Avant de devenir un monstre sacré, Raymond Carver a connu toutes sortes de galères: des petits boulots à n’en plus finir, une vie de traîne-savates, des moments de profonde solitude, d’effroyables descentes dans l’enfer de l’alcool. Et puis, soudain, au début des années 1980, quelques recueils de nouvelles allaient le transformer en légende. Tous les jeunes romanciers voulurent alors l’imiter mais il ne tarda pas à tirer sa révérence, à 50 ans. Le lendemain de sa disparition, le Sunday Times titra à la une: «Le Tchekhov américain est mort.»

Couples de série B

Il laissait une demi-douzaine de livres – Les vitamines du bonheur, Parlez-moi d’amour, Tais-toi je t’en prie, Les trois roses jaunes –, une giboulée de récits foudroyants, tranchants comme des diamants. Des diamants arrachés à la grisaille poisseuse d’une Amérique qui se saborde dans des appartements minables ou dans des chambres de motels, au bord des autoroutes, au bord de la tragédie, avec des personnages désemparés.

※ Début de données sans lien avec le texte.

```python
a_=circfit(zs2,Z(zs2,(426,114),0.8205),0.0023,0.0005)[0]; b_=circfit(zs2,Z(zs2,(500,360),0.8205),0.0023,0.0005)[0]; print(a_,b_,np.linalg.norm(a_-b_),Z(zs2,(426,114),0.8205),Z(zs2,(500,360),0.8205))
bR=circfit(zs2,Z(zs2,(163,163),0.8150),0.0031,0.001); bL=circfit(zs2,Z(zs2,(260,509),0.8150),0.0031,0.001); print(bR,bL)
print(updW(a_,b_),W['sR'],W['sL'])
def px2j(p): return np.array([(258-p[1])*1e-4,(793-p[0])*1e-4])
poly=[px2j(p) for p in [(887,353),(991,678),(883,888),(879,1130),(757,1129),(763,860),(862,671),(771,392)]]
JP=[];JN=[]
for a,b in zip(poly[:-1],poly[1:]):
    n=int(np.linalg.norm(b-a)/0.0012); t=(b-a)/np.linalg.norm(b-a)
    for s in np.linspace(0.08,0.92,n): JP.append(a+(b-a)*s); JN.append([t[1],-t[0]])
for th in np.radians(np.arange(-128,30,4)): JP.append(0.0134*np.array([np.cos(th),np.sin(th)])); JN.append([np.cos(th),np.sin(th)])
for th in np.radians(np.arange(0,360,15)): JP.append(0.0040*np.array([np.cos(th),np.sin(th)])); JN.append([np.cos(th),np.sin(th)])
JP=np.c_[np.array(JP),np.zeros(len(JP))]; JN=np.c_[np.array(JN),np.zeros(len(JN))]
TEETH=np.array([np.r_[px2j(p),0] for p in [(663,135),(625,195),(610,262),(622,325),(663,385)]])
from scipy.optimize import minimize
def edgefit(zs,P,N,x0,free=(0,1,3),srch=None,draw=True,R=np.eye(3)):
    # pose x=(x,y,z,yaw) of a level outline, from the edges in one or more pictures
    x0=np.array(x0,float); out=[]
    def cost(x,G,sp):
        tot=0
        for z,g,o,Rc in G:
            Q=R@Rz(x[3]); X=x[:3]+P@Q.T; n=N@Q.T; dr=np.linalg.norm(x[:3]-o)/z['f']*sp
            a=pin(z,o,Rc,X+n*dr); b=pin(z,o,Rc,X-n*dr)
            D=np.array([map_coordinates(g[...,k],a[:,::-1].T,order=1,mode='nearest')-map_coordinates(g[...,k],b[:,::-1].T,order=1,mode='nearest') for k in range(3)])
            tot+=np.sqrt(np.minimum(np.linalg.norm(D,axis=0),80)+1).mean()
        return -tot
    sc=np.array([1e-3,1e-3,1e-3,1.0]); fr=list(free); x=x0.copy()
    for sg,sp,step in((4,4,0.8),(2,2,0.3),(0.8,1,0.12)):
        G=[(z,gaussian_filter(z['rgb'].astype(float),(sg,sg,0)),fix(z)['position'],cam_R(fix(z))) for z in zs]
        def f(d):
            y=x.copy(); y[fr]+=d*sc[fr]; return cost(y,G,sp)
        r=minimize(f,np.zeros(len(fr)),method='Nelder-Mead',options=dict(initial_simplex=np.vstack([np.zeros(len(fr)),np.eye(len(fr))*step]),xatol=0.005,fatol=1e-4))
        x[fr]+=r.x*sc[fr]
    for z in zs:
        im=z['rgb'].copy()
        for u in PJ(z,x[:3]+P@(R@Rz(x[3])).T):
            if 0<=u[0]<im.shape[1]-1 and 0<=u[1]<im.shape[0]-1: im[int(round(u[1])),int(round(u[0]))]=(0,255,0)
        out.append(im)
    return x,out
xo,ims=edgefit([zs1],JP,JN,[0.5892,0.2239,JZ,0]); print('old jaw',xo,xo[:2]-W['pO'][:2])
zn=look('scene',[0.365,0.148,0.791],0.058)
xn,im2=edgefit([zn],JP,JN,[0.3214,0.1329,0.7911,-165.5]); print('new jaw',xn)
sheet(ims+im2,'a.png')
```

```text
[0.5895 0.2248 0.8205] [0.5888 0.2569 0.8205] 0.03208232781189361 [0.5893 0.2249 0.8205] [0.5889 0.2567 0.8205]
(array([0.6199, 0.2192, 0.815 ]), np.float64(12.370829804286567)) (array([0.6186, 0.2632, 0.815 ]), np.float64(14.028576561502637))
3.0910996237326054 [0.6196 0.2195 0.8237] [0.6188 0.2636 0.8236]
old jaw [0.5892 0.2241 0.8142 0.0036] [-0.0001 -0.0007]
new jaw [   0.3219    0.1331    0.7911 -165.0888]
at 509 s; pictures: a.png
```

Des couples de série B qui flanchent, des mômes à la ramasse, des solitaires accoudés aux comptoirs des bars, des somnambules sortis des toiles d’Edward Hopper et tous les éclopés des paradis perdus. D’une histoire à l’autre, on retrouve le même dépouillement, la même intensité, une écriture à la pointe sèche où un virtuose de la short story retient ses larmes afin que l’émotion devienne une pure musique. Car la littérature, disait-il, doit être «une petite voix dans l’âme».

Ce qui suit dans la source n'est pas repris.